Interesting you mention this as I’ve recently been having a problem
with a script that reorientates images based on the EXIF metadata and it
not orientating it right in some cases, this might go some way to
explaining it. I will investigate this further and get back to you when I
have some answers. I’m wondering if ACF normalises the EXIF data and Lucee
is just presenting the raw data or something like that. I’m not really that
up to speed on EXIF and how standardised it is.

Kind regards,

Andrew
about.me http://about.me/andrew_dixon - mso http://www.mso.net - Lucee
Association Member http://lucee.org

On 27 November 2015 at 17:33, Max Spicer <@Max_Spicer> wrote:

Lucee seems to handle exif metadata differently to ColdFusion.
Coldfusion allows exif tags to be accessed by their names defined in the
standard, but these seem to be changed in Lucee. For example, the
orientation tag cannot be read in Lucee, and you have to use
imageorientation instead.
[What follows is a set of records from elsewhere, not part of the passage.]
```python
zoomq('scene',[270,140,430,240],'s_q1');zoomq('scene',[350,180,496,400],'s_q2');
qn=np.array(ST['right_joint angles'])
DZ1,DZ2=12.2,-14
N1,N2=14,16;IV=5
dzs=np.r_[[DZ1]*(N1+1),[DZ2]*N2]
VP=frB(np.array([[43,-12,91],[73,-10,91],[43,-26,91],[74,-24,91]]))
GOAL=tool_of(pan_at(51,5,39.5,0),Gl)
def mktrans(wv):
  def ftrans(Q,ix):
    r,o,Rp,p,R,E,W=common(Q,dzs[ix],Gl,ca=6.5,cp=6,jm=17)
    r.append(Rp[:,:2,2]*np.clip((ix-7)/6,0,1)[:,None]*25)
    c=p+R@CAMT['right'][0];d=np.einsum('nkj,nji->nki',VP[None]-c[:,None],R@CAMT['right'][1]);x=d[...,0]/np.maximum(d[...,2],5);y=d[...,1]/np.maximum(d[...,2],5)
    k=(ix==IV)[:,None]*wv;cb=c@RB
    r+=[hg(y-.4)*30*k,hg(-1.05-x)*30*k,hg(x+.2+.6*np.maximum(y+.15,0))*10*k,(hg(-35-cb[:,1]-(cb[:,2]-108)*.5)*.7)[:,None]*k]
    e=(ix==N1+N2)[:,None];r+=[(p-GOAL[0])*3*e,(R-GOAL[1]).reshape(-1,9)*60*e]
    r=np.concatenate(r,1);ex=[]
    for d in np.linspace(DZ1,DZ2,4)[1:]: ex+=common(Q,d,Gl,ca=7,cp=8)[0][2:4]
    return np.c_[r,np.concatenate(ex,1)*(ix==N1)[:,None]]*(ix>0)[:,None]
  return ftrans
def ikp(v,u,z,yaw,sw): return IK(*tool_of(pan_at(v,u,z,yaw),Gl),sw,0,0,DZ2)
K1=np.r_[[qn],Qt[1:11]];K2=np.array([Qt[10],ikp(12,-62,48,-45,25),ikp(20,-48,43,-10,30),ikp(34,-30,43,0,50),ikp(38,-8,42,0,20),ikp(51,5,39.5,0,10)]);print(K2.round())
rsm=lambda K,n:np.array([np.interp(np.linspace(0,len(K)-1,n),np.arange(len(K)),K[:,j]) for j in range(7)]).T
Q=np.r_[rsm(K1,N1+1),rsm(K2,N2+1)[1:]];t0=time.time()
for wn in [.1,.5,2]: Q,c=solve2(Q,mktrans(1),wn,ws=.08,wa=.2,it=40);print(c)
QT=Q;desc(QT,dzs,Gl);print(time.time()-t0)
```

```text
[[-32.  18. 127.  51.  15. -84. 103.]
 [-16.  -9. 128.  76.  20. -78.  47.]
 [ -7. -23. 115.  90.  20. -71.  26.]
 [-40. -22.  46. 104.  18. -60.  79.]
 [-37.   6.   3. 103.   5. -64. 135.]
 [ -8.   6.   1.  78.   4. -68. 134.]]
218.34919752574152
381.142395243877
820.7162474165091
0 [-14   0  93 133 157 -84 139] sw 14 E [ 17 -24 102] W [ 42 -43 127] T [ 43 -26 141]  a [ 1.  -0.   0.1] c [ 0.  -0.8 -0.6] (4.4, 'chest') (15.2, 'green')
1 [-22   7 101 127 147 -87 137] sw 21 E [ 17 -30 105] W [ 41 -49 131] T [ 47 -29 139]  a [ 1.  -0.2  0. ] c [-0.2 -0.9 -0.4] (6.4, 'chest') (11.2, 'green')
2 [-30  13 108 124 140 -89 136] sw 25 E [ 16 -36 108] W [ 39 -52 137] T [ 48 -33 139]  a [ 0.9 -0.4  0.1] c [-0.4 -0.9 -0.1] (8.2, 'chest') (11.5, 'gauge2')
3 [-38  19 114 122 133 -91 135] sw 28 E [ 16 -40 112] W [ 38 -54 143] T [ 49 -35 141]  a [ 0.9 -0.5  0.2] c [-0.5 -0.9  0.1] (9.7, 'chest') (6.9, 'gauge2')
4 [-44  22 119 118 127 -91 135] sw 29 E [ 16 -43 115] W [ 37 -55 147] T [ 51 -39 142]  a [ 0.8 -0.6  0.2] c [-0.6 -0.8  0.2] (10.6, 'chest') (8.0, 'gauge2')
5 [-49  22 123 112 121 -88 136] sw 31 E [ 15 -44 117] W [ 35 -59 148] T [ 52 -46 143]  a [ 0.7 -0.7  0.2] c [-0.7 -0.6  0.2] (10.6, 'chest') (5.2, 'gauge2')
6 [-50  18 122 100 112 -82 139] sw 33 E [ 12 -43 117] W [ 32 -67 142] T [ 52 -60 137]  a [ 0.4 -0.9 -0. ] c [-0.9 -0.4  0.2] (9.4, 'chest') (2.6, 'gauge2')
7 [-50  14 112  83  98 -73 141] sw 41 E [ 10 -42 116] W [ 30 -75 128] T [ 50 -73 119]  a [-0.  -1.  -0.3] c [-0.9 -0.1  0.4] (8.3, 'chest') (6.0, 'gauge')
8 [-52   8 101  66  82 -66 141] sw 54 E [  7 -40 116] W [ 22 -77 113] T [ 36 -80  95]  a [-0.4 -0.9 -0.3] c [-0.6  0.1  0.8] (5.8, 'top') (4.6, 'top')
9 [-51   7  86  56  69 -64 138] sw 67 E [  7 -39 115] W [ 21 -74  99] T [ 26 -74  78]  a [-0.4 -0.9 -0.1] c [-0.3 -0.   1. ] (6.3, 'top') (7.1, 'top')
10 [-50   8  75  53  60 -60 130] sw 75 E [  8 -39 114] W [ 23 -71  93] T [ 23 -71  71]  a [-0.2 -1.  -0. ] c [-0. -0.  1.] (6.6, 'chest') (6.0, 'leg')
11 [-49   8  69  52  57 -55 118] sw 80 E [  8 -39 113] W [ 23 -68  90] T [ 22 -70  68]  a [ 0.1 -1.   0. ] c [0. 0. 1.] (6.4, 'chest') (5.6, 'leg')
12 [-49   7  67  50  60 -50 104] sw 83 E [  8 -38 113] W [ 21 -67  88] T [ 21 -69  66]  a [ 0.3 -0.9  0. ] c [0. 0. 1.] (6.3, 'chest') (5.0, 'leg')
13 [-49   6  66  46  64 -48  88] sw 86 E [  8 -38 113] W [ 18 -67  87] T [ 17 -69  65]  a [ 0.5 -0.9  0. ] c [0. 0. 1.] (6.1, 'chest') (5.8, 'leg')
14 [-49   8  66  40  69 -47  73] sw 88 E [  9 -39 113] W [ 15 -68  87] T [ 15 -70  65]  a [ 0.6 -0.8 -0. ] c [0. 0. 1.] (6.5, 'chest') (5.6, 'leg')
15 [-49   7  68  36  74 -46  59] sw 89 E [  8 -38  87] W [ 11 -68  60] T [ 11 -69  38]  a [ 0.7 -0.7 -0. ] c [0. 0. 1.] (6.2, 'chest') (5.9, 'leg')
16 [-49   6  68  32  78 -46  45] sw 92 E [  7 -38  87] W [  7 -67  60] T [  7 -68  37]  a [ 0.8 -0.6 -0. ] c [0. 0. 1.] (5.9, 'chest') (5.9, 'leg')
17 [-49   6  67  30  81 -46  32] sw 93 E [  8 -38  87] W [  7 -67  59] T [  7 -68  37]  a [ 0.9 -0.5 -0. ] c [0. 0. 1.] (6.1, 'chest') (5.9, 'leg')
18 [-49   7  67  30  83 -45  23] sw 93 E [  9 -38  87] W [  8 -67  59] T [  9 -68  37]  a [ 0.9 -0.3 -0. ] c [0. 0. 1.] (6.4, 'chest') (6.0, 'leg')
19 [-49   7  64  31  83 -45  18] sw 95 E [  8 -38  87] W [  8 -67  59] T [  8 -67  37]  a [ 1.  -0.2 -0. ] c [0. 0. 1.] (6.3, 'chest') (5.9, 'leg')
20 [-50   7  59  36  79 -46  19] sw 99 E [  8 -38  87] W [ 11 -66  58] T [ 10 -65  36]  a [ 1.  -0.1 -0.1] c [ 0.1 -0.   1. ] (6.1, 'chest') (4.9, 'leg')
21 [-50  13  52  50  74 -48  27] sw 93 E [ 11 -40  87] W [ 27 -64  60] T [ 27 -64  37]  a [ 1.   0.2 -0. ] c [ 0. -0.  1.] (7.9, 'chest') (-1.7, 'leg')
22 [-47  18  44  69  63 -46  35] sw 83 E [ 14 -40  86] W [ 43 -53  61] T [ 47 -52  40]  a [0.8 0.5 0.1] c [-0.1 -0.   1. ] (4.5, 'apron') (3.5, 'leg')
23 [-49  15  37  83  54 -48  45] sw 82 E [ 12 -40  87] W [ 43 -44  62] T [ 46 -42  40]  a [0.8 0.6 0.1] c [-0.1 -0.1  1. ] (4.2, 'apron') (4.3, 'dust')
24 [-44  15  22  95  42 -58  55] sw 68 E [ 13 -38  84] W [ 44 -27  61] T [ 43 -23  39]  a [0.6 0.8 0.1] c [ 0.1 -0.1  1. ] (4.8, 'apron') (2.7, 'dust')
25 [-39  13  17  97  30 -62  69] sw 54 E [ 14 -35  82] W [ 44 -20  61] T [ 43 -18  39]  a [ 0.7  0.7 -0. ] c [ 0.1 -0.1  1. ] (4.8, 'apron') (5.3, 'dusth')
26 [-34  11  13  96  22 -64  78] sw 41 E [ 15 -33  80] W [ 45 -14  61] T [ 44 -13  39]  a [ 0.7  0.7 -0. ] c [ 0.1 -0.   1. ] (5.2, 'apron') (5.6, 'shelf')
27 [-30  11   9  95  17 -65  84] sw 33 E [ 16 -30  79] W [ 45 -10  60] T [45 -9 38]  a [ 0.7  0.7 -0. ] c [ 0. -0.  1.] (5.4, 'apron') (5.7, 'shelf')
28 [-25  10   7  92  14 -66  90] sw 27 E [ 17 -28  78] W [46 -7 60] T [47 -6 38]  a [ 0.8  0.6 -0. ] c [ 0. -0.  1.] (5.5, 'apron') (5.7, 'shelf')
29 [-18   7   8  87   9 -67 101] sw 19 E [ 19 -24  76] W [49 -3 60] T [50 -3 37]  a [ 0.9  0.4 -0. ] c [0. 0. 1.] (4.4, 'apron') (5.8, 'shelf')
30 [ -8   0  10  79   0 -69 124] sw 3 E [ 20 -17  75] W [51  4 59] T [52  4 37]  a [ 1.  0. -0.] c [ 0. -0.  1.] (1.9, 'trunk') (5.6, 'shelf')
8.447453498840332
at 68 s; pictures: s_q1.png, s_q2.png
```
The resolutionunit tag has become “resolution
units”.

I’m accessing these with code such as:
<cfset x = ImageGetExifTag(“resolution units”)>
<cfset x = ImageGetExifTag(“imageorientation”)>

The full list can be seen with ImageGetExifMetadata() and returns a
strange mix of field names, that vary wildly in convention. Example:
acHuffTable
alpha_channel_support
Compression Type
CompressionTypeName
Xdensity

Is this deviation from ColdFusion (and the exif standard?)
intentional? Is it documented anywhere?